So why is Shanxi pasta so famous?
First of all, it depends on the geographical environment in which Shanxi is located. Shanxi is located in the Loess Plateau, with Taihang Mountain in the east, Luliang Mountain and Yellow River in the west and south. Most areas in the territory are above 1500 meters above sea level, which is a typical mountainous plateau widely covered by loess. The terrain is high in the northeast and low in the southwest, and the mountainous area accounts for more than 80% of the total area. Here, I would like to give you a brief introduction to the topography in Shanxi: Jinnan basin, southeastern Shanxi intermountain basin, southeastern Shanxi mountainous region, Jinzhong Pingchuan basin, northwestern Shanxi alpine region, northern Shanxi mountainous region and western Shanxi loess hilly region. Through the above brief introduction to the geographical environment in Shanxi, you can actually see at a glance that most of them are either mountain basins or alpine hilly regions in Shanxi, and these mountainous landforms are not as abundant as those in Guizhou, Yunnan, but covered with loess, with loose soil.
Secondly, Shanxi is an arid and semi-arid area, which is seriously short of water, and the saline-alkali land is widely distributed. Even in the past winter, we can see that large tracts of wasteland are all white. This terrain has led to more fluoride and saline-alkali water in most parts of Shanxi, which is "hard water" in local terms, and even the water in many places tastes salty in the past. Under such water quality conditions, it is not conducive to the growth of crops.
Therefore, restricted by the geographical environment, since ancient times, Shanxi has mainly planted drought-tolerant crops such as sorghum, corn and wheat.
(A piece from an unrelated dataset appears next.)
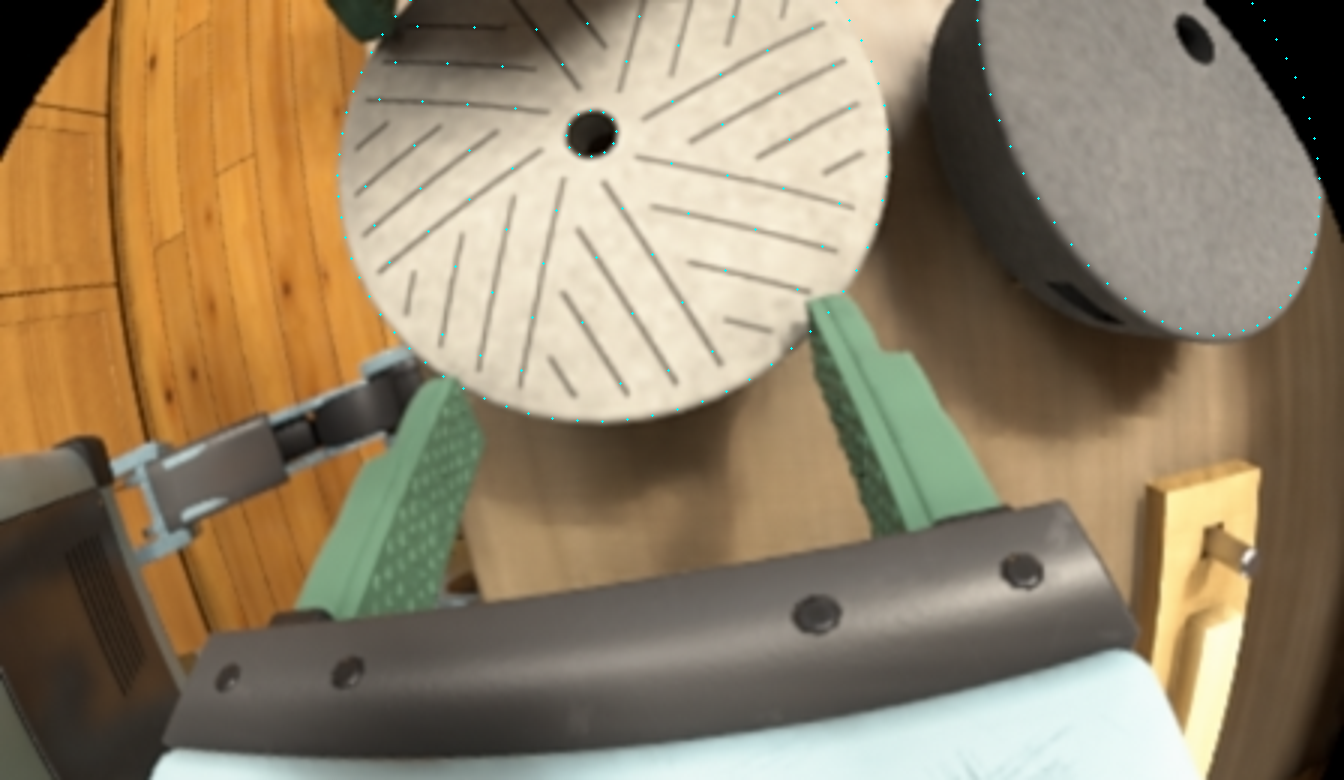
In the Ming and Qing Dynasties, Shanxi people began to plant potatoes, beans, cotton and other crops according to the characteristics of local natural conditions, and planted more naked oats, potatoes and flax in the alpine region of northwest Shanxi.
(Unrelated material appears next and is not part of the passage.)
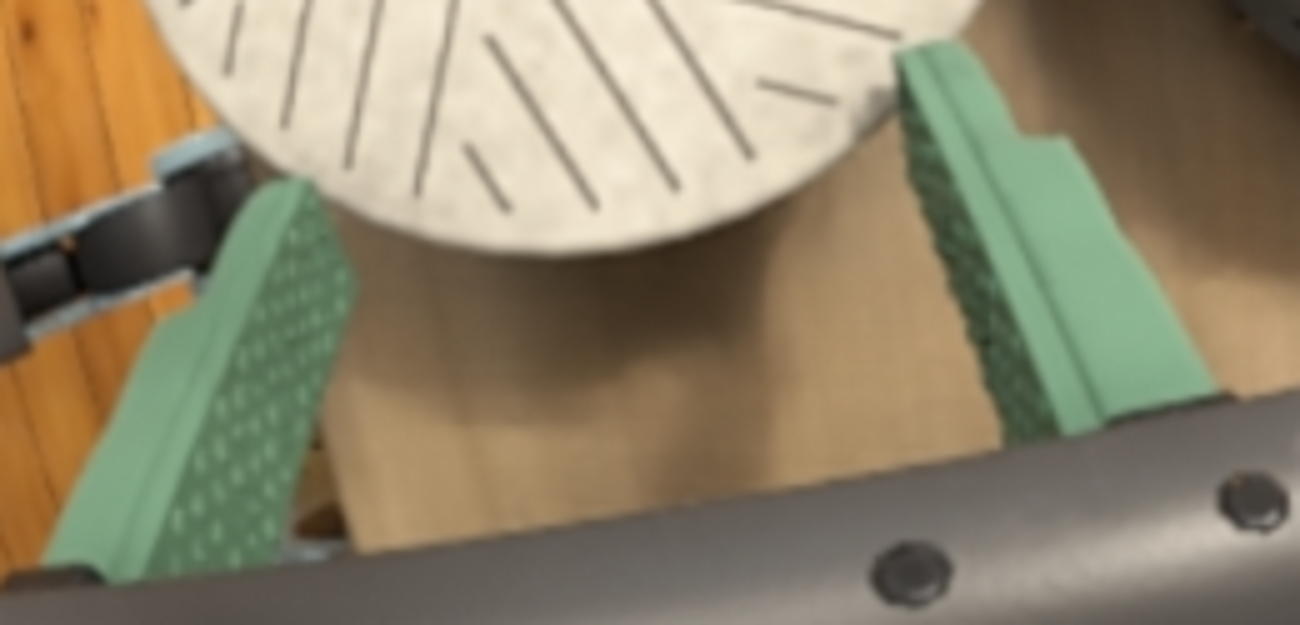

Since ancient times, farming customs have influenced the eating habits of Shanxi people, and planting more sorghum and wheat has led to the fact that Shanxi people's diet is mainly pasta; However, the geographical environment that is not conducive to vegetable cultivation has caused a single variety of vegetables, and people have turned to work hard on pasta patterns and seasoning.
From this point of view, the four famous cuisines in China today: Shandong cuisine, Sichuan cuisine, Guangdong cuisine and Huaiyang cuisine, and later Zhejiang cuisine, Fujian cuisine, Anhui cuisine and Hunan cuisine are called "Eight Cuisine". These cuisines are all in a unique geographical position. If it is not a land of plenty, it is very suitable.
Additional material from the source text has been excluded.